Now paleontologists have discovered a 150-million-year-old stegosaur (above) in Portugal with a neck that stretched over 5.9 feet (1.8 meters), a February 2009 study reported.
Matt Kaplan
This stegosaur wasn't neck and neck with its peers.
The dinosaurs have long been identified by the bony plates on their backs, the spikes on their tales, short forelimbs, and stubby little necks.
But now paleontologists have discovered a 150-million-year-old stegosaur in Portugal with a neck that stretched over 5.9 feet (1.8 meters). (Read more about the Jurassic period.)
The neck of the new species, dubbed Miragaia longicollum, is considerably longer than the few inches seen on the average stegosaur neck. Miragaia's neck is also very long compared to the dinosaur's 19.6-foot (6-meter) body length.

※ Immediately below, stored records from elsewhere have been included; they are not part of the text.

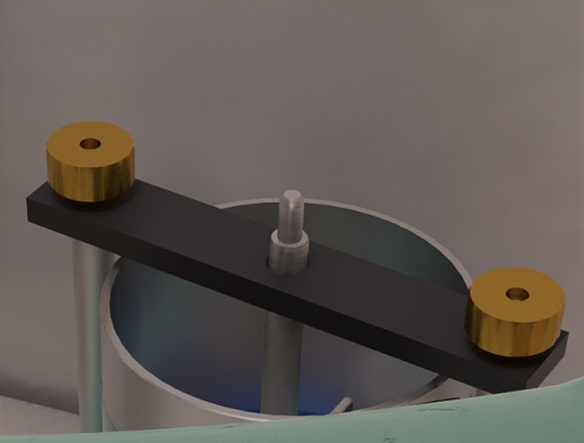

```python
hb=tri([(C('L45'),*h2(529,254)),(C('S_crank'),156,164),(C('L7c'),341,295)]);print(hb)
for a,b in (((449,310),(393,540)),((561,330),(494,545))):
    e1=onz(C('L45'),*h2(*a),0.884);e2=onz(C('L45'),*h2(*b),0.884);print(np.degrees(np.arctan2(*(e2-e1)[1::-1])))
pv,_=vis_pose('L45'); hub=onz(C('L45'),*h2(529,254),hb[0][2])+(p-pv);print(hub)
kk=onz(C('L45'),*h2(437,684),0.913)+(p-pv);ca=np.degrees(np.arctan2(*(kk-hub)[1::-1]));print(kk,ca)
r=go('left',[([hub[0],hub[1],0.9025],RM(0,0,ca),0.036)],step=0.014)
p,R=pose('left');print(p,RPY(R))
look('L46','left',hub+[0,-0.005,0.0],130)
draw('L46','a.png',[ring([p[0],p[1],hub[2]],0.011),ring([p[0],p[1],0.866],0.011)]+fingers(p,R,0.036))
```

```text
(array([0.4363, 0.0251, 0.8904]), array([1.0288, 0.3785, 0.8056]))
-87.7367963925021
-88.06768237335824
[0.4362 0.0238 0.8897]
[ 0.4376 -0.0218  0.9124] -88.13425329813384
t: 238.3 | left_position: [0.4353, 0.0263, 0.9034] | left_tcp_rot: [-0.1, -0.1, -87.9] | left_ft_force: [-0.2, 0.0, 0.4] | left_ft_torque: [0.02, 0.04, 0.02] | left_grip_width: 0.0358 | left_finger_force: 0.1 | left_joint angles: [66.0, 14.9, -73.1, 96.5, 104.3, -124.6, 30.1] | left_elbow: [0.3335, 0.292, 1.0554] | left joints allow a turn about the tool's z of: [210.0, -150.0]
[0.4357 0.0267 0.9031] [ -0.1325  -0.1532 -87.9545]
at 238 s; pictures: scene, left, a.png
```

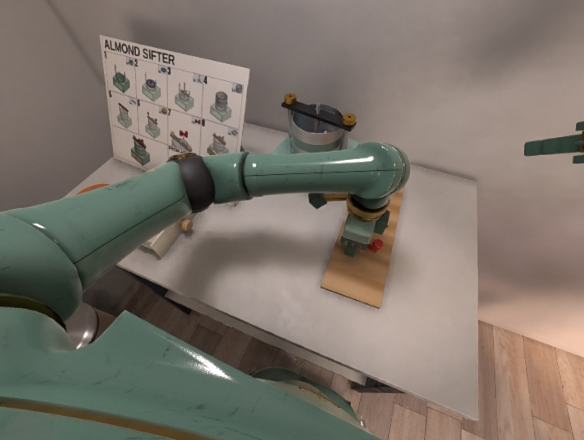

The newly discovered stegosaur has 17 cervical vertebra, or neck bones—five more than a normal stegosaur and ten more than the modern giraffe. (See pictures of stegosaurs walking.)
"The increase in neck length among stegosaurs demonstrates the evolutionary [flexibility] of dinosaurs and their ability to adapt to change," said lead author Octavio Mateus at Universidade Nova de Lisboa in Portugal.
Having a long neck does not mean that Miragaia was all that different from other stegosaurs—just that it was probably grazing on taller foods, Mateus said.
One of the dinosaur's dietary staples, for example, was a group of fernlike plants called cycads.
"Cycads took on a variety of growth habits, including small treelike forms," noted paleontologist Paul Barrett at the Natural History Museum, London, who was not involved in the study.
"It's possible this animal was still feeding on cycads ... even if it was, on average, browsing at higher levels than other stegosaurs," Berrett said.